We Are Now Fully Wireless
The Apple Watch is many things: a refined product entering an expectant market, Apple’s first post-Steve product, a companion for your iPhone, a bundle of sensors and a number of technical innovations; all wrapped up in an amazing package and strapped to your wrist.
This would all be enough, but the biggest step forward for the Apple Watch is how completely wireless it is: inductive charging and no docking port makes it the first completely wireless product Apple has produced. All communication with the device happens wirelessly, and when even the charging pins aren’t exposed the design lends itself to things that weren’t possible with ports and promises to deliver an extremely reliable platform.
WHITHER WI-FI?
Apple Watch S1 Board Showing a Lone U.FL Antenna Connector
The open question, and Apple hasn’t made any announcements, is what radio or radios does the Apple Watch have inside? Given the compatibly matrix and the payment support it looks like a Bluetooth LE and NFC radios will be included at a minimum. But what about Wi-Fi? We won’t know for sure until we get closer to the release date.
RATE vs RANGE
The potential inclusion of Wi-Fi would make the Apple Watch a real game changer. With the ability of iOS and Mac OS to synch keychains, including Wi-Fi passwords, always on connectivity is suddenly an option, bandwidth is available for high quality voice and our phones need not drain their batteries supporting our watches.

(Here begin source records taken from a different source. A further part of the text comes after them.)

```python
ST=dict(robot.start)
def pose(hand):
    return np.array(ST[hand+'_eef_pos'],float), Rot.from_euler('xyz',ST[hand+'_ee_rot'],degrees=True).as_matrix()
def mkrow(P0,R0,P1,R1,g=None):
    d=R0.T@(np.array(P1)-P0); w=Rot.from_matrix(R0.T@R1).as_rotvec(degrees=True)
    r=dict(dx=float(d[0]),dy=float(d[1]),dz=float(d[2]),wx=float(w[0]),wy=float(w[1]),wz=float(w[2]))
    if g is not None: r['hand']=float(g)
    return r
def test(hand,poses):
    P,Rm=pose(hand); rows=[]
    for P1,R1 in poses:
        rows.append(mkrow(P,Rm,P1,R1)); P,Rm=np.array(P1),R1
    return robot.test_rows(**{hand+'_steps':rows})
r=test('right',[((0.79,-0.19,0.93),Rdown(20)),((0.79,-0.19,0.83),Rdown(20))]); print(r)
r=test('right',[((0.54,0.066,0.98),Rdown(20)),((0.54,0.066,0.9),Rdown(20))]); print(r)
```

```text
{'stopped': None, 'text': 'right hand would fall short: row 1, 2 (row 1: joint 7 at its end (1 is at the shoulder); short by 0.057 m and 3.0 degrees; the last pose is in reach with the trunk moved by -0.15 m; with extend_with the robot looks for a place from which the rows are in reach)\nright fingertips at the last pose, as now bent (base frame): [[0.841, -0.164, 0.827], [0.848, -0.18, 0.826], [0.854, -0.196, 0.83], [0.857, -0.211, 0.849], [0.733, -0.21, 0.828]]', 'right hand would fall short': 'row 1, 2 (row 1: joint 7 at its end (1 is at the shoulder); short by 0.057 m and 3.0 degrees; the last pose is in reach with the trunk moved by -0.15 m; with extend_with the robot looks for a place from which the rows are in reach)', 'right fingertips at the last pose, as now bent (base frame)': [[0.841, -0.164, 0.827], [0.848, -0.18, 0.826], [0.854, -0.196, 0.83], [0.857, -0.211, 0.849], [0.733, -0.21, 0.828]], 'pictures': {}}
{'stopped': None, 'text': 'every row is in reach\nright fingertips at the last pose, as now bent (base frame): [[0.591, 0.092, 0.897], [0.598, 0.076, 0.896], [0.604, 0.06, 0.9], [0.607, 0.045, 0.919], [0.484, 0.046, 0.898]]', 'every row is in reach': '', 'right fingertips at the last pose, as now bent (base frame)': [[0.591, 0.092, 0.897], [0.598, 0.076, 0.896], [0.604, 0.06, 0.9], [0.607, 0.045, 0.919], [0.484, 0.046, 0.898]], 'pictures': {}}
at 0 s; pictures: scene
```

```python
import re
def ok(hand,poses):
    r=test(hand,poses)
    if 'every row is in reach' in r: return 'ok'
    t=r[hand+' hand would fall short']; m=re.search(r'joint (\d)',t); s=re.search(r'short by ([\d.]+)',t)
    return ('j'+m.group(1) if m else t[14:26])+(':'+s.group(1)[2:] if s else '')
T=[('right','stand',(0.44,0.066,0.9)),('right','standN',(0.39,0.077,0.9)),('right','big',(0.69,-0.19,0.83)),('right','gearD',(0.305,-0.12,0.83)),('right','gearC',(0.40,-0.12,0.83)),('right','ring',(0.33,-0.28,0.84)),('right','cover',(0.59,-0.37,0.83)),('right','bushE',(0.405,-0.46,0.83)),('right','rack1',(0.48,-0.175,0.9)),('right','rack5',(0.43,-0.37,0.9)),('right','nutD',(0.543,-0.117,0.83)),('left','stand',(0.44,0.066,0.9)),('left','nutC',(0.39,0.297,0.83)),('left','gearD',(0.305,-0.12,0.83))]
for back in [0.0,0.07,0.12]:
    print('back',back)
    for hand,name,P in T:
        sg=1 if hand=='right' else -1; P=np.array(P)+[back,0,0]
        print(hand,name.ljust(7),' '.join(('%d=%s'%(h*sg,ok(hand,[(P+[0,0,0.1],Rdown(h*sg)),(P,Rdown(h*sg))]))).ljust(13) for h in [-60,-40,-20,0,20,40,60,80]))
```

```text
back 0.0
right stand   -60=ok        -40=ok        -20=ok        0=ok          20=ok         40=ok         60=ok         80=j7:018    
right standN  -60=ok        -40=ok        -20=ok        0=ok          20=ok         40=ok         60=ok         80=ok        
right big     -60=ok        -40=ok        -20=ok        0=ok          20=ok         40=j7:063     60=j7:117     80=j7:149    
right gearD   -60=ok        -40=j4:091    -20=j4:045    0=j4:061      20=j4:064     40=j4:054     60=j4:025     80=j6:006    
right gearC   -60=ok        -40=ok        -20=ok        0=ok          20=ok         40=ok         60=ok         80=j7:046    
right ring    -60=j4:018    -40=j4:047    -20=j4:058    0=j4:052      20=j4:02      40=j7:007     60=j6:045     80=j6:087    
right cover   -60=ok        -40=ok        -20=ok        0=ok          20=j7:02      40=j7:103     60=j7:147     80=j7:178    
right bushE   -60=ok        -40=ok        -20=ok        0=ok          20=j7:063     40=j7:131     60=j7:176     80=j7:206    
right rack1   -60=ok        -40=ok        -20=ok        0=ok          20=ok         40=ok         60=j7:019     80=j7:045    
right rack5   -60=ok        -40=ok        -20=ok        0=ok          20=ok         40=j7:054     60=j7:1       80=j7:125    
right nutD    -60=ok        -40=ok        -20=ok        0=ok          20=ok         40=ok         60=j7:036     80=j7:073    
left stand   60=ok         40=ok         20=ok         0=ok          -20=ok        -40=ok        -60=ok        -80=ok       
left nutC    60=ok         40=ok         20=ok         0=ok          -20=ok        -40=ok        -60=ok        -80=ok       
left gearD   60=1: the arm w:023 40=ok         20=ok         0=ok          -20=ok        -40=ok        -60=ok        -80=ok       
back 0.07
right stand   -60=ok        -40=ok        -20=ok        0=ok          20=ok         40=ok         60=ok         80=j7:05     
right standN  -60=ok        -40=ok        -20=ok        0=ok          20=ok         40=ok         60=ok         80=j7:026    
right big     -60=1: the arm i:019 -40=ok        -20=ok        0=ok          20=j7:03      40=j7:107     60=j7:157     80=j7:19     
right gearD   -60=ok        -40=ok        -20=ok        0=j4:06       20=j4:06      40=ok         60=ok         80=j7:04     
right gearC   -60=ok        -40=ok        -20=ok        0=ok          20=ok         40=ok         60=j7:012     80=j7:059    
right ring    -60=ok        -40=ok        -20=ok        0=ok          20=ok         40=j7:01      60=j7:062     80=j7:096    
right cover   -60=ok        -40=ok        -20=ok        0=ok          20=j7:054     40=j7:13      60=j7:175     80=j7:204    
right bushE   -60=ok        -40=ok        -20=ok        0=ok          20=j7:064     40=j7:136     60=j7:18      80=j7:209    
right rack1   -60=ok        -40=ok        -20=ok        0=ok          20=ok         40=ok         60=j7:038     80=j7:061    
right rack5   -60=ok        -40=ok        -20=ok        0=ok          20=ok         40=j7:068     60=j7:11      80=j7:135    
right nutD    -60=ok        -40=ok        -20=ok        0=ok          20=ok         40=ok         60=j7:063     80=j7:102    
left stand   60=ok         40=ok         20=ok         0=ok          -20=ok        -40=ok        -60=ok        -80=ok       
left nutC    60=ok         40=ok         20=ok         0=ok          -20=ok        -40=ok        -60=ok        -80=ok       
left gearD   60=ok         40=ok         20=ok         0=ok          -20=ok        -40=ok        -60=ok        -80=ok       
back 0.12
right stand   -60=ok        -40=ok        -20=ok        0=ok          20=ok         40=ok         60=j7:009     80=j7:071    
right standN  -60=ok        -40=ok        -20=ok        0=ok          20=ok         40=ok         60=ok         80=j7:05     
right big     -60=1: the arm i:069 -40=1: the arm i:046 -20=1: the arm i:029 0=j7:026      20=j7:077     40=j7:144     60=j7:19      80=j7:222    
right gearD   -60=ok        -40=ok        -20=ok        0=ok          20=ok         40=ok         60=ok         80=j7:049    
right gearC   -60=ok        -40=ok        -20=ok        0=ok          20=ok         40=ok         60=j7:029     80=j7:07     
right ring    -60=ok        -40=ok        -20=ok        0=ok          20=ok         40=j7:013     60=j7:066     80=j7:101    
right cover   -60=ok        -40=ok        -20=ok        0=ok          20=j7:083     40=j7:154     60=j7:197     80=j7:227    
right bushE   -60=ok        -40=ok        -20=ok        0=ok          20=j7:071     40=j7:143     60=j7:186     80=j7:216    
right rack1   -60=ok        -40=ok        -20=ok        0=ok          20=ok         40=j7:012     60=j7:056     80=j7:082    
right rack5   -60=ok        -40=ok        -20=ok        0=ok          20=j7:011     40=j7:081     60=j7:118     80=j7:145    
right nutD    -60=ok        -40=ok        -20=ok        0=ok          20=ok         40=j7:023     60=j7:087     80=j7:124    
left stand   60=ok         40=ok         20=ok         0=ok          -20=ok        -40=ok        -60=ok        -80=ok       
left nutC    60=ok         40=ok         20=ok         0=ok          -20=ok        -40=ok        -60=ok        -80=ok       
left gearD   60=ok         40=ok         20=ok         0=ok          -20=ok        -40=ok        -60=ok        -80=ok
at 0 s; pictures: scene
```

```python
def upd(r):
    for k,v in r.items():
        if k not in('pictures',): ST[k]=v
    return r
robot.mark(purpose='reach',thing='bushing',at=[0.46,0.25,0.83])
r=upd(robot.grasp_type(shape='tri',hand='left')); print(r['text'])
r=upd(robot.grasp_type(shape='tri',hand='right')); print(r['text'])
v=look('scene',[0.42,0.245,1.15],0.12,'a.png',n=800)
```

Wi-Fi also has much more range than Bluetooth, with a corresponding increase in power consumption. It’s fair to say that the charging picture painted by apple: “wear it by day, charge it by night” suggests that the display is not the only part of the watch that consumes a significant amount of power for a necessarily small battery (lack of battery life numbers is a serious omission, I expect they are targeting 18 hours on 4 hours charging duty cycle and they haven’t hit that target just yet).
NOT FULLY CLEAR
I’ve never really liked NFC. As an RFID solution it’s interesting but it solves a problem I really wish we didn’t have: how do I connect to a device that’s right next to me? Ideally devices are able to talk to each other when they are in proximity, Apple has developed a number of technologies for this: Air Drop, PeerKit, and the upcoming continuity features of iOS and Mac which all rely on devices being able to talk to each other without infrastructure.
NFC is a step backwards in this regards, but it makes sense given how utterly backwards the payment industry is. Where Apple typically forges ahead it is in this case forced to implement NFC (with it’s attendant antenna systems challenges) in order to integrate into partner ecosystems. Tim Cook took time to point out that magnetic stripes are now “five decades old”, well as my friend Florian pointed out: “the NFC Standard ISO/IEC 18092:2004 is now a decade old itself — and must have been in development for at least five years before it was standardized — so we implement a 15 year old technology to have a modern phone talk to a payment terminal.”
Compromise on this level is not entirely new to Apple but I think it is something to keep an eye on, as with the iPhone Six ‘Phuls’ model, it’s a concession to what the market wants, not a creation for the world of tomorrow, which is typically the target for our favorite fruit company.
ALL TOO SOON?
Finally, the timing of the pre-announcement is interesting. No fixed release date, but a very clear ‘not this Christmas’. I suspect more than a few people will wake up one morning in late December with an Apple Watch IOU in their stocking, and imagine that Apple will have clarified pricing if not a pre-purchase program by them. Expect holiday season 2015 to be the Apple Watch 2’s big debut (“it’s a full 33% thinner”, I can just hear Johnny saying in the promotional video).
Seeing Apple move into a new product category, much the same way it did with the iPod and the iPhone (both of which were ‘late’ entrants into their markets), with deliberate pacing and a “we ship no product before it’s time” ethic, is a clear indication that even without Steve, apple continues to roll.